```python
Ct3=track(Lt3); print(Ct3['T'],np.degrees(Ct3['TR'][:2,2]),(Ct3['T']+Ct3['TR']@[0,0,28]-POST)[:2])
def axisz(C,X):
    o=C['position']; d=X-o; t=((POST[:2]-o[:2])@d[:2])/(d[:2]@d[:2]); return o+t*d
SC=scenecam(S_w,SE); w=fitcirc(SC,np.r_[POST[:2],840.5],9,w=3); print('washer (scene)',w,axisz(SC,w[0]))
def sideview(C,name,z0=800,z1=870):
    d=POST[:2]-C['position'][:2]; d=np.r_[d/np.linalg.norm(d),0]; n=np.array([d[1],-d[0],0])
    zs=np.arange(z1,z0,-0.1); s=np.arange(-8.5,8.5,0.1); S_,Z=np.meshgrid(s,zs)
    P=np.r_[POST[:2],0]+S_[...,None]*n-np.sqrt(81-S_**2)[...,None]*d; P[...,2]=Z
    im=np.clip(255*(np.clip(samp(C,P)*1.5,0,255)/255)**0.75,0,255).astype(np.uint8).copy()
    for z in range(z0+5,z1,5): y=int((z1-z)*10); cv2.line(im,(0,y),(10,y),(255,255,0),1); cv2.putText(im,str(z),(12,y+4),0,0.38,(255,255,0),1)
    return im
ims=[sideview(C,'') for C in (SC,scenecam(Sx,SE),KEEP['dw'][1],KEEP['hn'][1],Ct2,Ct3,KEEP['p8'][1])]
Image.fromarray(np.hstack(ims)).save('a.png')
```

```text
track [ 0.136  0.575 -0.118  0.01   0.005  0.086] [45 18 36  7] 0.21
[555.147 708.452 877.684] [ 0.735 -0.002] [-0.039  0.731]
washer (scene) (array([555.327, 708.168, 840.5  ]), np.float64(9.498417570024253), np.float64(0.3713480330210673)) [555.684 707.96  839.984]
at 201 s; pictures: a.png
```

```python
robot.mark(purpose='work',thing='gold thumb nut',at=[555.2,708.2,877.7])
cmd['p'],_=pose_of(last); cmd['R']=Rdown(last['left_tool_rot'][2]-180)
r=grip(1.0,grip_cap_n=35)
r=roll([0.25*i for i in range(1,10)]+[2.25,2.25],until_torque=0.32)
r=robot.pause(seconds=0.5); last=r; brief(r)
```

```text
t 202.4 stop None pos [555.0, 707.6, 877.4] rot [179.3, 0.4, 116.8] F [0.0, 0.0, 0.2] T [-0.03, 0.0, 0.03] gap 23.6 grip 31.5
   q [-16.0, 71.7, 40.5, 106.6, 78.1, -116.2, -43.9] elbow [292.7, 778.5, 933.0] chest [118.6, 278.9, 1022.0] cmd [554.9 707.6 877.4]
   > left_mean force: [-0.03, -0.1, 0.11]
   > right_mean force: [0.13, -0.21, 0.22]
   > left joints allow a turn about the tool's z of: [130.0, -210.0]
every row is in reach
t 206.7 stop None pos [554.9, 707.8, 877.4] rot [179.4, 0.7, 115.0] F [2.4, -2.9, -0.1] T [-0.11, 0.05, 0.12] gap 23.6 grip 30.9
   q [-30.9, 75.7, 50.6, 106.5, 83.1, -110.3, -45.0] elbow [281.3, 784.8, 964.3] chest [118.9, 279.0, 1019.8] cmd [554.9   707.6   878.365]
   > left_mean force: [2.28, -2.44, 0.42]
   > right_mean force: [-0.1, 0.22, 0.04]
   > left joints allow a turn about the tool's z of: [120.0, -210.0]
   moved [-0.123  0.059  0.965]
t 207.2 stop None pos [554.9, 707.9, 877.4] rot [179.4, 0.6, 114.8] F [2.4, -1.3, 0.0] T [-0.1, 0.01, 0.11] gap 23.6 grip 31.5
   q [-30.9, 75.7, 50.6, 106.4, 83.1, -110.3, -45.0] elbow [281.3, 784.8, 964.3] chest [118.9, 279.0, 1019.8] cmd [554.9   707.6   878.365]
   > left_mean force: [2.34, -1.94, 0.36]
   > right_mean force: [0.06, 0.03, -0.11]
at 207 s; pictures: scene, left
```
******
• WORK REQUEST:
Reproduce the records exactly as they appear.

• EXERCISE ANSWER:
```python
Ct3=track(Lt3); print(Ct3['T'],np.degrees(Ct3['TR'][:2,2]),(Ct3['T']+Ct3['TR']@[0,0,28]-POST)[:2])
def axisz(C,X):
    o=C['position']; d=X-o; t=((POST[:2]-o[:2])@d[:2])/(d[:2]@d[:2]); return o+t*d
SC=scenecam(S_w,SE); w=fitcirc(SC,np.r_[POST[:2],840.5],9,w=3); print('washer (scene)',w,axisz(SC,w[0]))
def sideview(C,name,z0=800,z1=870):
    d=POST[:2]-C['position'][:2]; d=np.r_[d/np.linalg.norm(d),0]; n=np.array([d[1],-d[0],0])
    zs=np.arange(z1,z0,-0.1); s=np.arange(-8.5,8.5,0.1); S_,Z=np.meshgrid(s,zs)
    P=np.r_[POST[:2],0]+S_[...,None]*n-np.sqrt(81-S_**2)[...,None]*d; P[...,2]=Z
    im=np.clip(255*(np.clip(samp(C,P)*1.5,0,255)/255)**0.75,0,255).astype(np.uint8).copy()
    for z in range(z0+5,z1,5): y=int((z1-z)*10); cv2.line(im,(0,y),(10,y),(255,255,0),1); cv2.putText(im,str(z),(12,y+4),0,0.38,(255,255,0),1)
    return im
ims=[sideview(C,'') for C in (SC,scenecam(Sx,SE),KEEP['dw'][1],KEEP['hn'][1],Ct2,Ct3,KEEP['p8'][1])]
Image.fromarray(np.hstack(ims)).save('a.png')
```

```text
track [ 0.136  0.575 -0.118  0.01   0.005  0.086] [45 18 36  7] 0.21
[555.147 708.452 877.684] [ 0.735 -0.002] [-0.039  0.731]
washer (scene) (array([555.327, 708.168, 840.5  ]), np.float64(9.498417570024253), np.float64(0.3713480330210673)) [555.684 707.96  839.984]
at 201 s; pictures: a.png
```

```python
robot.mark(purpose='work',thing='gold thumb nut',at=[555.2,708.2,877.7])
cmd['p'],_=pose_of(last); cmd['R']=Rdown(last['left_tool_rot'][2]-180)
r=grip(1.0,grip_cap_n=35)
r=roll([0.25*i for i in range(1,10)]+[2.25,2.25],until_torque=0.32)
r=robot.pause(seconds=0.5); last=r; brief(r)
```

```text
t 202.4 stop None pos [555.0, 707.6, 877.4] rot [179.3, 0.4, 116.8] F [0.0, 0.0, 0.2] T [-0.03, 0.0, 0.03] gap 23.6 grip 31.5
   q [-16.0, 71.7, 40.5, 106.6, 78.1, -116.2, -43.9] elbow [292.7, 778.5, 933.0] chest [118.6, 278.9, 1022.0] cmd [554.9 707.6 877.4]
   > left_mean force: [-0.03, -0.1, 0.11]
   > right_mean force: [0.13, -0.21, 0.22]
   > left joints allow a turn about the tool's z of: [130.0, -210.0]
every row is in reach
t 206.7 stop None pos [554.9, 707.8, 877.4] rot [179.4, 0.7, 115.0] F [2.4, -2.9, -0.1] T [-0.11, 0.05, 0.12] gap 23.6 grip 30.9
   q [-30.9, 75.7, 50.6, 106.5, 83.1, -110.3, -45.0] elbow [281.3, 784.8, 964.3] chest [118.9, 279.0, 1019.8] cmd [554.9   707.6   878.365]
   > left_mean force: [2.28, -2.44, 0.42]
   > right_mean force: [-0.1, 0.22, 0.04]
   > left joints allow a turn about the tool's z of: [120.0, -210.0]
   moved [-0.123  0.059  0.965]
t 207.2 stop None pos [554.9, 707.9, 877.4] rot [179.4, 0.6, 114.8] F [2.4, -1.3, 0.0] T [-0.1, 0.01, 0.11] gap 23.6 grip 31.5
   q [-30.9, 75.7, 50.6, 106.4, 83.1, -110.3, -45.0] elbow [281.3, 784.8, 964.3] chest [118.9, 279.0, 1019.8] cmd [554.9   707.6   878.365]
   > left_mean force: [2.34, -1.94, 0.36]
   > right_mean force: [0.06, 0.03, -0.11]
at 207 s; pictures: scene, left
```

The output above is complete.